По асфальту, показавшемуся вскоре после восхода солнца, арба тарахтела так, будто по нему катилась под уклон пустая рассохшаяся бочка. Зато здесь меньше трясло, и Хаятолла, растревоженный прощанием с домом, почти успокоился.
У безлюдной в этот час автобусной остановки отец сошел на землю, снова полез за пояс и отсчитал сыну еще пятьдесят афганей в мелких бумажках.
— Это тебе на дорогу и крайний случай. Зря не трать, могут пригодиться.
Он еще раз придирчиво ощупал ковер, проверяя, хорошо ли тот увязан, обошел со всех сторон полегчавшую арбу.
— Ни к кому, кроме дяди, заходить не надо, Не доверяйся случайным людям. Понял? Я проведаю тебя в следующую джуму, если не задержат дела. А сейчас мне пора.
Долгим показалось Хаятолле безрадостное ожидание оказии на краю асфальта. Мимо проносились доверху нагруженные барабухайки частных владельцев и государственной транспортной компании. Оглушительно стреляли их выхлопные трубы, оставляя в начинающем нагреваться воздухе вонь и копоть. Ни одна из этих густо размалеванных по бортам машин не останавливалась, чтобы взять с собой Хаятоллу, и мальчик присел на обочину, положив рядом с собой гостинец для дяди — единственную поклажу, которая, кроме новеньких, специально взятых для города резиновых калош, была в его походном мешке.
Он перестал обращать внимание на машины, покорно ожидая своего часа и случая иди везения, потому что по чужим рассказам знал, как трудно бывает втиснуться в битком набитый автобус и ехать.
Все же он не удержался и в какой-то момент протянул руку к мешку. Очень уж хотелось ему посмотреть, что за гостинец он везет дяде; слишком беспокоился за него отец, да и чересчур тяжелым, загадочным, манящим показался ему сверток, и пахло от него, как помнил Хаятолла, не пряностью лучшего кишмиша из Сохии, не жаренными в золе фисташковыми орехами, а как-то незнакомо, чужо́.
Хаятолла размотал схваченную шпагатом тряпицу, и в руки ему скользнула длинная плоская коробка чуть меньше кирпича.
Множество незнакомых букв покрывало ее лакированные, сияющие глянцем бока, но сути этих обозначений Хаятолла, как ни пытался, не разгадал.
«Где же тут кишмиш? Может, отец что-нибудь перепутал? Или же сладости внутри, в коробке? Тогда как она открывается?»

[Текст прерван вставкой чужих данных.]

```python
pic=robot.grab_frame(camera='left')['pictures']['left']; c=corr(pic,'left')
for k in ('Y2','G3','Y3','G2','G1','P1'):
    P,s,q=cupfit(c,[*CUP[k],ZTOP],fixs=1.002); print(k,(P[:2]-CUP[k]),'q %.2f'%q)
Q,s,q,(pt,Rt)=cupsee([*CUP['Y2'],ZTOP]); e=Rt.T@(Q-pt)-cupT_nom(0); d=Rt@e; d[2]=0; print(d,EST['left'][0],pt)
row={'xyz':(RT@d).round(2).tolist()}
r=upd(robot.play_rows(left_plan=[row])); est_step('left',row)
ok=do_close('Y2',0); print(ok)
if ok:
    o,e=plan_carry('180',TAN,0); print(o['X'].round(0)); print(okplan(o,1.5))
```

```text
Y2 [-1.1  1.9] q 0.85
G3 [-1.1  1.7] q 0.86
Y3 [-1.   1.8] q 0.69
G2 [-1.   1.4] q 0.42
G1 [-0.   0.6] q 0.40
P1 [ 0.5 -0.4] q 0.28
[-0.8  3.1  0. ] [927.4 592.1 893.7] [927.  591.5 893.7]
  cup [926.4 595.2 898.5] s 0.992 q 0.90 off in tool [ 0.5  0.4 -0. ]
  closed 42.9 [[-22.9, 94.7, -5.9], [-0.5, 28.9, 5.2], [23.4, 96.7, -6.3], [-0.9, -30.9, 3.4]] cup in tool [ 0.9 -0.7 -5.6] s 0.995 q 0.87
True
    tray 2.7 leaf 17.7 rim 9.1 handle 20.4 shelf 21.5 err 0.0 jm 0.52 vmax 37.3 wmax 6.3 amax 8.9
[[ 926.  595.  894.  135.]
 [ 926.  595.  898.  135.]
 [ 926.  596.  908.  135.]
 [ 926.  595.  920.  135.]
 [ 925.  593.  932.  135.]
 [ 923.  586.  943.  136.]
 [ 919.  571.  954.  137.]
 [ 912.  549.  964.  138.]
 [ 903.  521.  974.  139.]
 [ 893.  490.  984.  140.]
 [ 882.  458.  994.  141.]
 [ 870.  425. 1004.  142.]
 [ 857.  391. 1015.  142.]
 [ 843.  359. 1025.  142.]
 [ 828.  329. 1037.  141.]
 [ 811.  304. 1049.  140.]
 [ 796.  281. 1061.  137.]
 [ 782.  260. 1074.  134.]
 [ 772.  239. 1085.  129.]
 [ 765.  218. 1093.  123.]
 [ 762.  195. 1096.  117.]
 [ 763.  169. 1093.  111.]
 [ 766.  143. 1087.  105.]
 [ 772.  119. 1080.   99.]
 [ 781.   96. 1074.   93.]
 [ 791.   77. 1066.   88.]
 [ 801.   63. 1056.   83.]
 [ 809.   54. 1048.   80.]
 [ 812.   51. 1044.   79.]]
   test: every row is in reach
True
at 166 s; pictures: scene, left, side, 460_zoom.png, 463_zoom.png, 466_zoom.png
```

Забыв об окружающем, Хаятолла водил пальцем по закругленным, плотно подогнанным бокам коробки, надеясь подковырнуть ногтем какой-нибудь ее край и добраться до содержимого. Однако крышки нигде не обнаруживалось, и только сквозь две крохотные дырочки не больше пшеничного зерна как будто слышно было внутри тихое шевеленье, словно там жил и трудился невидимый глазу механизм, дразнил мальчика своей недоступной тайной и неуязвимостью.

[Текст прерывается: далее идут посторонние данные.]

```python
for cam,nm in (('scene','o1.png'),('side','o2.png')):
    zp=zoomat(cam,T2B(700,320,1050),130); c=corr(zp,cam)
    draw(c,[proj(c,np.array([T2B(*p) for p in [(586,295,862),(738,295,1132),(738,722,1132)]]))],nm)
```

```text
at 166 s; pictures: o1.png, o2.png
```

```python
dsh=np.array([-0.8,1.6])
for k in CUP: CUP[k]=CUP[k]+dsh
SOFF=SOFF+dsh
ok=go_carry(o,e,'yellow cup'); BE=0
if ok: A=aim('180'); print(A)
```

Хаятолла старательно шевелил губами, будто немые надписи могли ожить и сами собой объяснить загадку, но их упорное молчание не обрывалось, а лишь сильнее разжигало любопытство Хаятоллы.
Мальчик подышал в круглые дырочки и не заметил, как солнце перед ним заслонила чья-то тень.
— Салам алейкум, рафик!
Перед ним, улыбаясь и пританцовывая, сверкая белыми крепкими зубами, стоял друг — такой же, как и Хаятолла, чолук, его сменщик Мухаммед.